In deze zaak heeft de Rechtbank Midden-Nederland op 19 juni 2020 uitspraak gedaan in een verzoek om vergoeding van proceskosten door verzoekster, die in een bestuursrechtelijke procedure betrokken was tegen de Belastingdienst / Toeslagen. Verzoekster had in beroep gegaan tegen een besluit van de Belastingdienst, genomen op 23 december 2019. Op 25 maart 2020 heeft de Belastingdienst medegedeeld dat het besluit werd ingetrokken, wat verzoekster wilde. Hierna trok verzoekster haar beroep in en vroeg zij om vergoeding van haar proceskosten.

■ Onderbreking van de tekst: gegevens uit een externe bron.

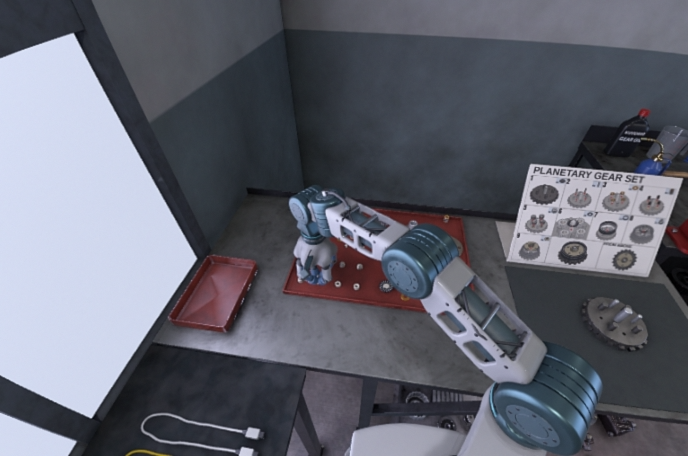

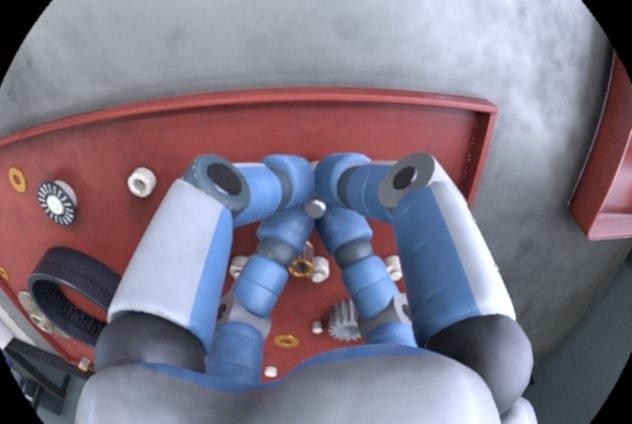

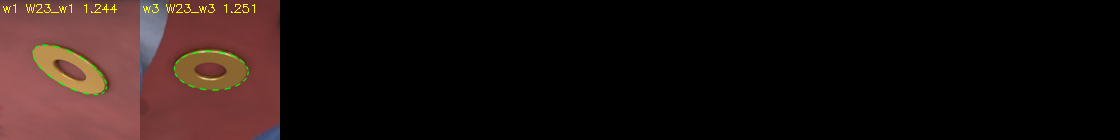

De rechtbank overweegt dat op grond van de artikelen 8:75 en 8:75a van de Algemene wet bestuursrecht (Awb) en het Besluit proceskosten bestuursrecht (Bpb) een partij de proceskosten van de tegenpartij kan laten betalen. Echter, alleen kosten gemaakt door een professionele (juridische) hulpverlener komen voor vergoeding in aanmerking. Verzoekster heeft niet aangetoond dat zij een advocaat of beroepsmatig rechtsbijstandverlener heeft ingeschakeld, en de rechtbank concludeert dat er geen proceskosten zijn gemaakt die voor vergoeding in aanmerking komen.

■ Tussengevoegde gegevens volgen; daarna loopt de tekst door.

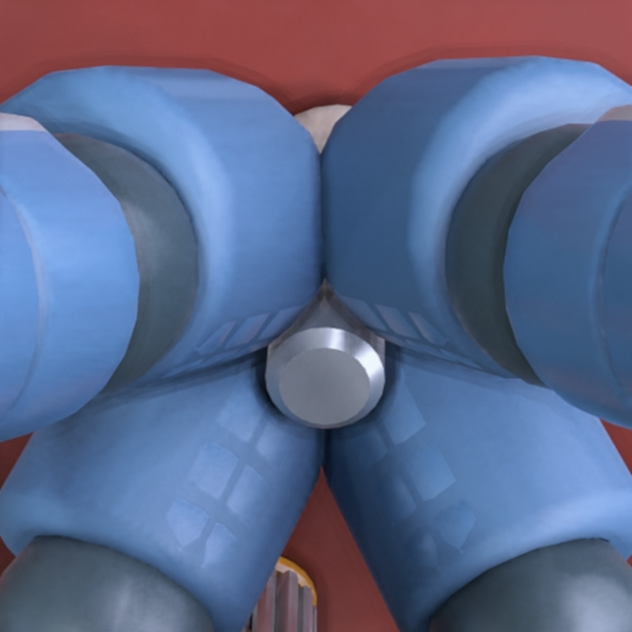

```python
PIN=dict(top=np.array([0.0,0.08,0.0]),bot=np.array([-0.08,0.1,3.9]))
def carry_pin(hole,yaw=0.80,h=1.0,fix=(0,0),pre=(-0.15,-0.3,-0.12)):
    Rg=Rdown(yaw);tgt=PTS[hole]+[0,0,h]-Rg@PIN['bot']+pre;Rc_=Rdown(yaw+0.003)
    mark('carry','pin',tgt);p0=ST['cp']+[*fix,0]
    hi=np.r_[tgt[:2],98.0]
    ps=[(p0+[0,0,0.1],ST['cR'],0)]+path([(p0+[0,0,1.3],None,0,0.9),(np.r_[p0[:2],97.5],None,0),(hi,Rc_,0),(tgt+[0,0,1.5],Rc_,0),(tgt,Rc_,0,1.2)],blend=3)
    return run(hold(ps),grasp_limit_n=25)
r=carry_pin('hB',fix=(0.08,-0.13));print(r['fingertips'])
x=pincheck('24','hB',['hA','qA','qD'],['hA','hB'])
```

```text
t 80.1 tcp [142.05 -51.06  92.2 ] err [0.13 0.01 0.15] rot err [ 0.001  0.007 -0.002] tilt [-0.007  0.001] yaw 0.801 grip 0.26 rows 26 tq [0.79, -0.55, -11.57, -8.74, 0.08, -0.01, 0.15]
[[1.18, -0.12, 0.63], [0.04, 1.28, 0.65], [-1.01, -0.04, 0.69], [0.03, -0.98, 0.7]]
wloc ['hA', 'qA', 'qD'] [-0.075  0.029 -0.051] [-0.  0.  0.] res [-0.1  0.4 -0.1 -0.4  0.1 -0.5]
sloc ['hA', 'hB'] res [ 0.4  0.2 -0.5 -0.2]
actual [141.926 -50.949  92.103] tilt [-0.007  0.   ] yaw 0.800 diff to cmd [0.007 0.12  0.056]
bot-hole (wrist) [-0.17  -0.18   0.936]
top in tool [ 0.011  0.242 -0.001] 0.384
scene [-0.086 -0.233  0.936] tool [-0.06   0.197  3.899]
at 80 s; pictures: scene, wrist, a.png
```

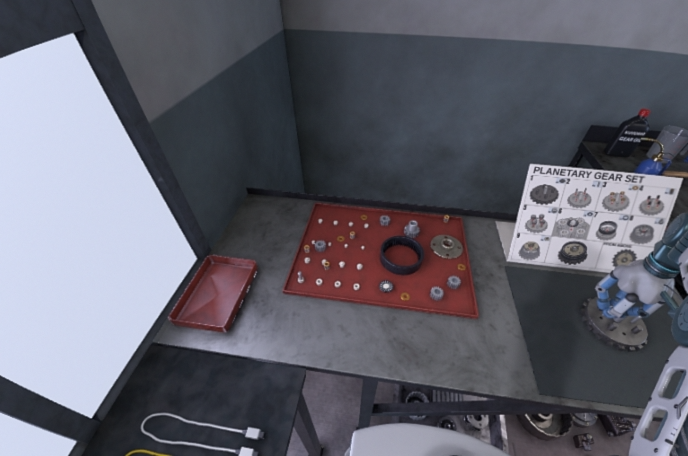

De rechtbank beslist dat het verzoek om proceskostenvergoeding wordt afgewezen, maar dat de Belastingdienst wel het griffierecht aan verzoekster moet betalen, conform artikel 8:41 van de Awb. Deze uitspraak is gedaan door mr. V.E. van der Does, rechter, in aanwezigheid van N.J.R. Kalaykhan, griffier. Vanwege coronamaatregelen is de uitspraak niet openbaar uitgesproken, maar zal dit alsnog gebeuren zodra dat weer mogelijk is.

Uitspraak

RECHTBANK MIDDEN-NEDERLAND

Zittingsplaats Utrecht
Bestuursrecht
zaaknummer: UTR 20/682

uitspraak van de enkelvoudige kamer van 19 juni 2020 in de zaak tussen

[verzoekster] , te [woonplaats] , verzoekster,

en

de Belastingdienst / Toeslagen, verweerder.

Procesverloop

Deze uitspraak gaat over het verzoek van verzoekster om vergoeding van haar proceskosten.
Verweerder heeft op 14 april 2020 gereageerd op dit verzoek.

Overwegingen

1. Verweerder heeft op 23 december 2019 een besluit genomen. Verzoekster is hiertegen in beroep gegaan. Op 25 maart 2020 heeft verweerder medegedeeld dat hij terugkomt op het besluit van 23 december 2019 en dat hij dit besluit intrekt. Verweerder heeft dus gedaan wat verzoekster wilde. Verzoekster heeft daarna het beroep ingetrokken en een vergoeding gevraagd voor haar proceskosten.
2. De rechtbank kan een partij de proceskosten van de tegenpartij laten betalen (artikel 8:75 en 8:75a van de Algemene wet bestuursrecht (Awb) en het Besluit proceskosten bestuursrecht (Bpb)).
3. Alleen de kosten die gemaakt zijn door een professionele (juridische) hulpverlener kunnen worden vergoed. Door verzoekster is niet aannemelijk gemaakt dat verzoekster een advocaat of een beroepsmatig rechtsbijstandverlener heeft aan wie zij een vergoeding verschuldigd is voor hulp in deze procedure. De rechtbank stelt vast dat geen van de proceshandelingen in beroep is verricht door een beroepsmatig rechtsbijstandverlener. Het is de rechtbank dan ook niet gebleken dat verzoekster in beroep proceskosten heeft gemaakt die op grond van het Bpb voor vergoeding in aanmerking komen.
4. Verweerder moet wel het griffierecht aan verzoekster betalen (artikel 8:41 van de Awb).

Beslissing

De rechtbank wijst het verzoek af.
Deze uitspraak is gedaan op 19 juni 2020 door mr. V.E. van der Does, rechter, in aanwezigheid van N.J.R. Kalaykhan, griffier
.Als gevolg van maatregelen rondom het coronavirus is deze uitspraak niet uitgesproken op een openbare uitsprakenzitting. Zodra het openbaar uitspreken weer mogelijk is, wordt deze uitspraak, voor zover nodig, alsnog in het openbaar uitgesproken.
griffier rechter
Afschrift verzonden aan partijen op:

Bent u het niet eens met deze uitspraak?

Als u het niet eens bent met deze uitspraak kunt u een brief sturen naar de rechtbank waarin u uitlegt waarom u het er niet mee eens bent. Dit heet een verzetschrift. U moet dit verzetschrift indienen binnen zes weken na de dag waarop deze uitspraak is verzonden. U ziet deze datum op de stempel die hierboven staat. Als u graag een zitting wilt waarbij u persoonlijk uw mening aan de rechter kunt geven, kunt u dit in uw verzetschrift aangeven.